FIGHTING THE LAST WAR: TRUMP NEEDS TO CHANGE HIS MESSAGE NOT HIS MEDIUM

Twitter LogoThere is an old axiom that “Generals always fight the last war.”  Such was the case  in World War I with the failure to anticipate the impact of machine guns or, in World War II, the image of Polish cavalry charging German Panzer tanks with lances. Politicians can often fall victim to the same strategic blindness. This week, President Trump again declared that he would not stop tweeting and specifically noted that tweeting was key to his winning the election. In other words, the last war. Yet, the issue is not really Twitter but tactics.
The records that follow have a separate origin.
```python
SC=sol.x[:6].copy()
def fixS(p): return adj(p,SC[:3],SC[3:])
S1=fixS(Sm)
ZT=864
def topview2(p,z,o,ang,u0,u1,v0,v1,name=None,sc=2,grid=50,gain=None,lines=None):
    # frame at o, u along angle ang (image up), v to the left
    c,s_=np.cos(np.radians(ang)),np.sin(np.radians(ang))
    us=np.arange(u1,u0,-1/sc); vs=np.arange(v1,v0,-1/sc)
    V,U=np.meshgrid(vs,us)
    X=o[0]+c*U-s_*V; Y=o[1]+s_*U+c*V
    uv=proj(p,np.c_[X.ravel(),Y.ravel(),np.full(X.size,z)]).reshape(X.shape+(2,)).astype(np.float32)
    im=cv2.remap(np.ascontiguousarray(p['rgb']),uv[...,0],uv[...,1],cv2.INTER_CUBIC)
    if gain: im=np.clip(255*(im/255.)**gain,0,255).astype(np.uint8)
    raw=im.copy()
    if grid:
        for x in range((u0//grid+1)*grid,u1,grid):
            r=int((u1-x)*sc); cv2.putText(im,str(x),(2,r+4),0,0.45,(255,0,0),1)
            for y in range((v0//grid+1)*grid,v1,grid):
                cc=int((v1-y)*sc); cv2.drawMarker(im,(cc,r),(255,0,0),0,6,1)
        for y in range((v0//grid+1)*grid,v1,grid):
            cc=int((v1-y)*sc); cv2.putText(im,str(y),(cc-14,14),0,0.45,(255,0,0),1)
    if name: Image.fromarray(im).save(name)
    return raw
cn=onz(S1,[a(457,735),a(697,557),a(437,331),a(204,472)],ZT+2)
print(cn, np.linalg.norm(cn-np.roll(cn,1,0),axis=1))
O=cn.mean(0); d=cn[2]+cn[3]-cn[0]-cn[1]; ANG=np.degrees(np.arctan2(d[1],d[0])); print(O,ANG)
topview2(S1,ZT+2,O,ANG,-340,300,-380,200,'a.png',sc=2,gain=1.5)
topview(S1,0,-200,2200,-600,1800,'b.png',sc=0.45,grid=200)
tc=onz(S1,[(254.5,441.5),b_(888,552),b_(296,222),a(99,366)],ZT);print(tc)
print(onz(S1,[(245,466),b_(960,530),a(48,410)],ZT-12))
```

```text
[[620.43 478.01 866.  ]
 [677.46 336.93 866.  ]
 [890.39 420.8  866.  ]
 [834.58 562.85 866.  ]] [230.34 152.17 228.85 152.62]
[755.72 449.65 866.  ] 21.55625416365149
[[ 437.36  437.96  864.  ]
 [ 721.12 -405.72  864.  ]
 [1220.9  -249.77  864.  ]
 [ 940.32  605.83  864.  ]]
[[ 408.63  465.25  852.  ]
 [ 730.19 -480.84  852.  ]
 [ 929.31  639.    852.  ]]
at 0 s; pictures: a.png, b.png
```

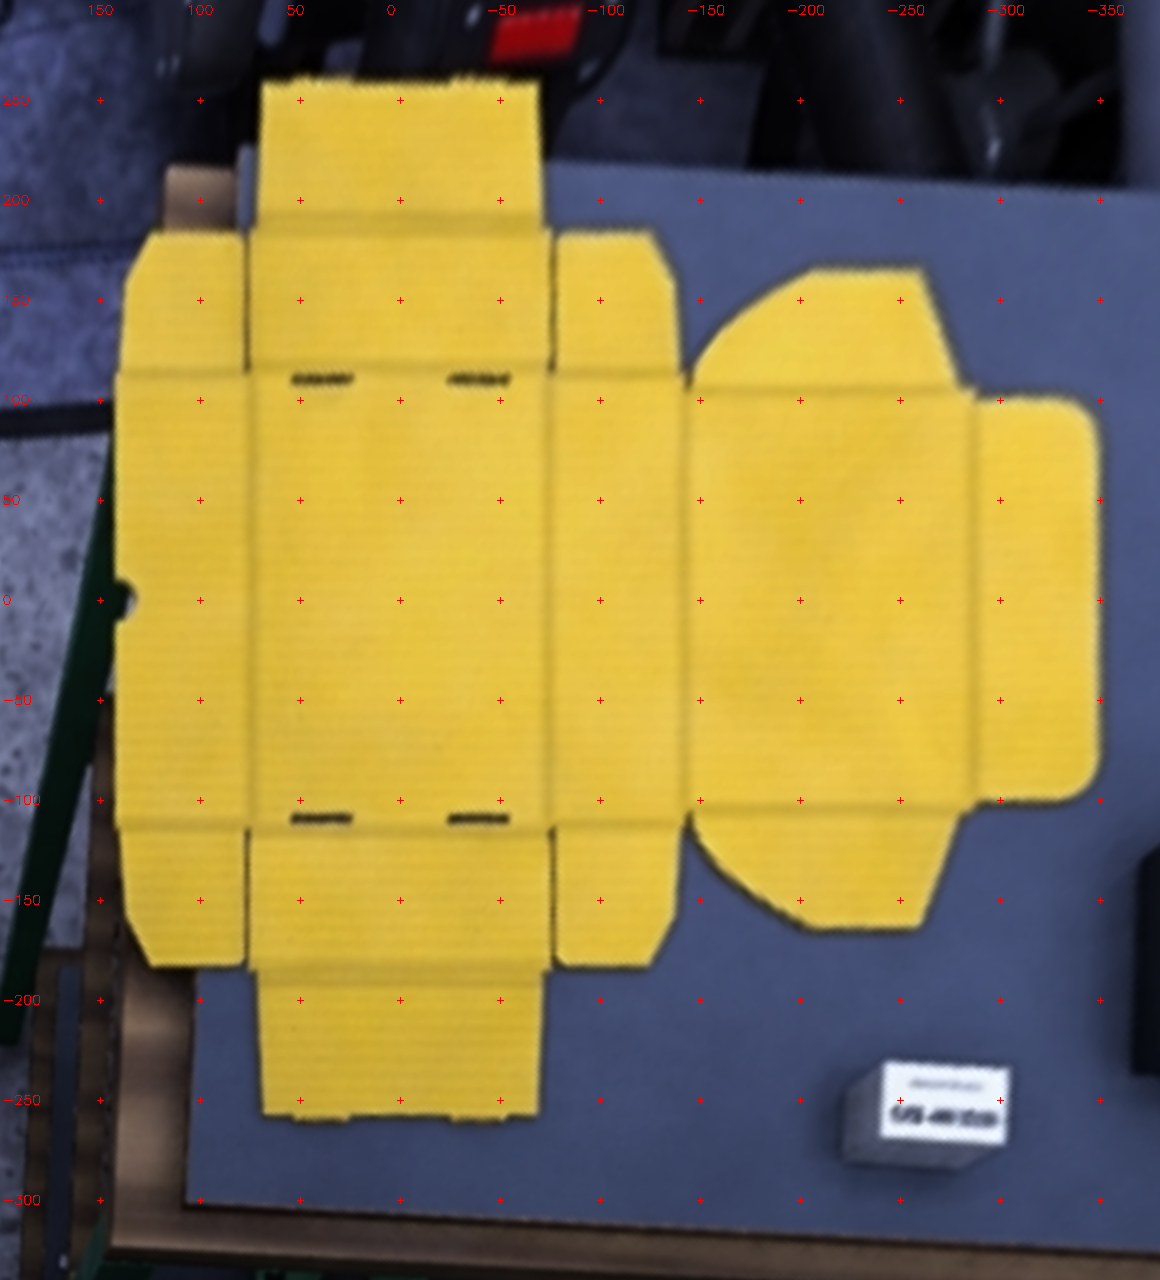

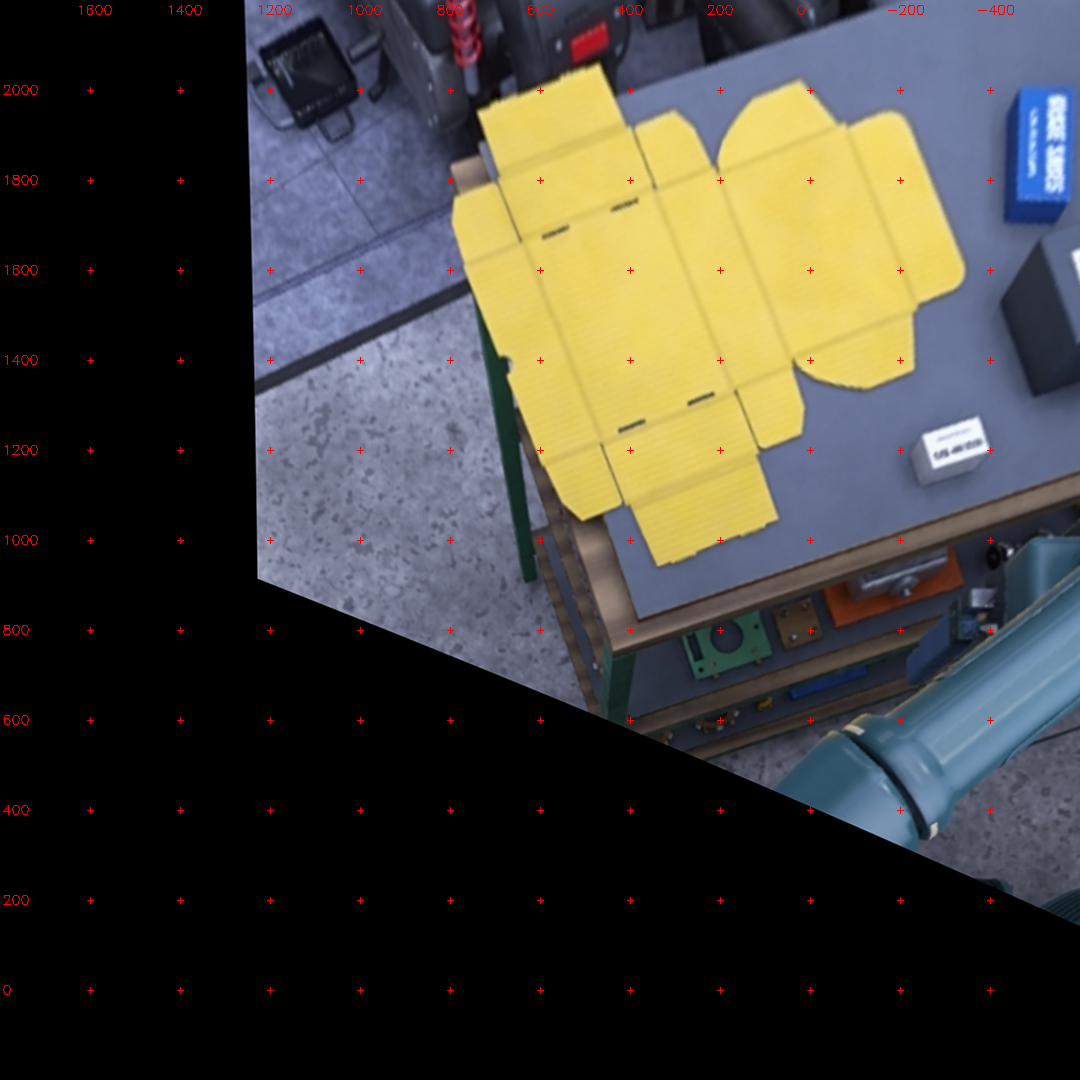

In his latest Tweet storm, Trump insisted that his use of social media “is not Presidential—it’s MODERN DAY PRESIDENTIAL. Make America Great Again!” He also told his followers that “the FAKE & FRAUDLENT NEWS MEDIA is working hard to convince Republicans and others I should not use social media—but remember, I won … the 2016 election with interviews, speeches and social media. I had to beat #FakeNews, and did. We will continue to WIN!” He later followed the tweet with a disturbing altered video clip of his physically attacking a CNN figure.

The fact is that Trump may have changed modern politics but not necessarily the modern presidency. There is a difference and that lesson can be found in the presidency of none other than Bill Clinton.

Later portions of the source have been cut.